When starting out with a clean canvas, you should train at a restaurant that gives you the opportunity to get in touch with real quality
His parents run a cleaning store, which is located in the same building as “Kikuchi”. They were both working, so they often ate out. Since he was a child, Mr. Kikuchi saw glimpses of professional chefs. In his late elementary school years, he began helping his mother in the kitchen. He was always interested in cooking and he decided to make it his career 1 month before graduating high school.
You decided 1 month before graduating? That came as a surprise.
After high school I was planning to go to college. But I never liked studying (laughs). Graduation was right around the corner and I had to choose a path and cooking came naturally to me. Both my parents were working and we ate late, so I would often cook up leftover ingredients in the fridge and eat them with my friends when we got hungry. When my friends told me “this is good”, it made me happy. But honestly, I had nowhere else to go other than cooking.
The first restaurant you trained at was “Hozumi”, a restaurant in Yamanashi. How did you end up there?
When my father was starting out, one of his business partners was a restaurant in Nagata-cho. There was a chef who was in the same grade as my father and they were friends. He was the master chef at “Kikumi” in Akasaka for some time. Today he is the owner of “Nokizaka Kamiya”. His name is Masataka Kamiya. When I told my father “I want to be a chef”, he looked up Kamiya-san and talked to him. Then he introduced me to “Hozumi”. Kamiya-san told me that in this industry, it is better to get training on the job rather than going to cooking school.
The Japanese economy was right in middle of the bubble at the time. Seeing others living in luxury, did you have any hesitations towards going into such a hard industry?
I had an idea of what it would be like, so not really. Perhaps this is because my parents ran a service business, although it wasn’t the same type. Also, since I was a child I saw chefs working when we ate out. I had an idea it was pretty tough. I thought chefs worked without resting, so when my master at “Hozumi” told me, “Go rest for 10 minutes”, I was like, “Wow, I get to rest for 10 minutes?” (laughs).
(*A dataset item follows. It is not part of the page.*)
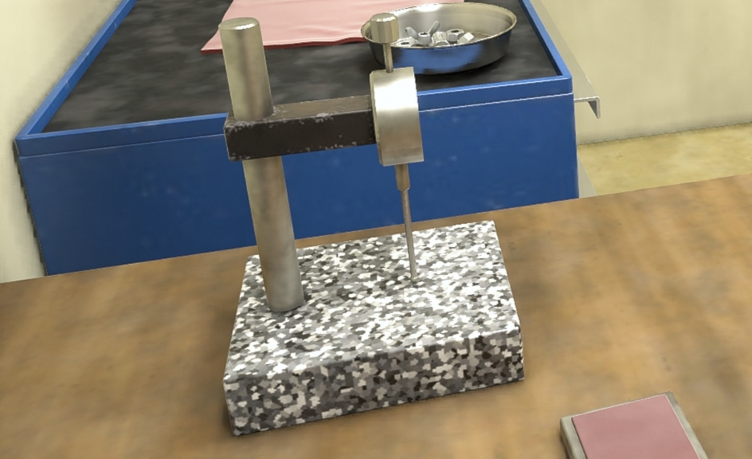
After training at “Hozumi” for 2 years, you also trained at “Satoh” in Akasaka and “Kochunoten” in Akasakamitsuke before opening “Kikuchi” in 2007. How did you choose those restaurants?
Except for the last restaurant I trained at, it wasn’t my choice. One day, Kamiya-san told me, “There’s an opening at this restaurant, what do you think?” So I got permission from the current restaurant and took the next step. Although some may disagree, I thought the most important thing at the time was to do the job I was given and try to learn as much as possible.
Which restaurant had the biggest impact on you?
I learned countless things at each restaurant, but I think “Hozumi” had a big impact. “Hozumi” was a traditional restaurant, it had anterooms. Aside from cooking techniques, they taught me the basics of traditional Japanese meals such as spraying fogs onto bowls. They used top quality ingredients and they had many plates that were not available in the market. They let me go to tea ceremony classes once a week. When there was time, they taught me Kintsugi (pottery repair) techniques. I was able to get in touch with real quality things outside the kitchen as well. It was tough too, but my training at “Hozumi” got me where I am today. I had no knowledge or experience at the time. I think it’s important to training at a restaurant that gives you the opportunity to get in touch with real quality goods.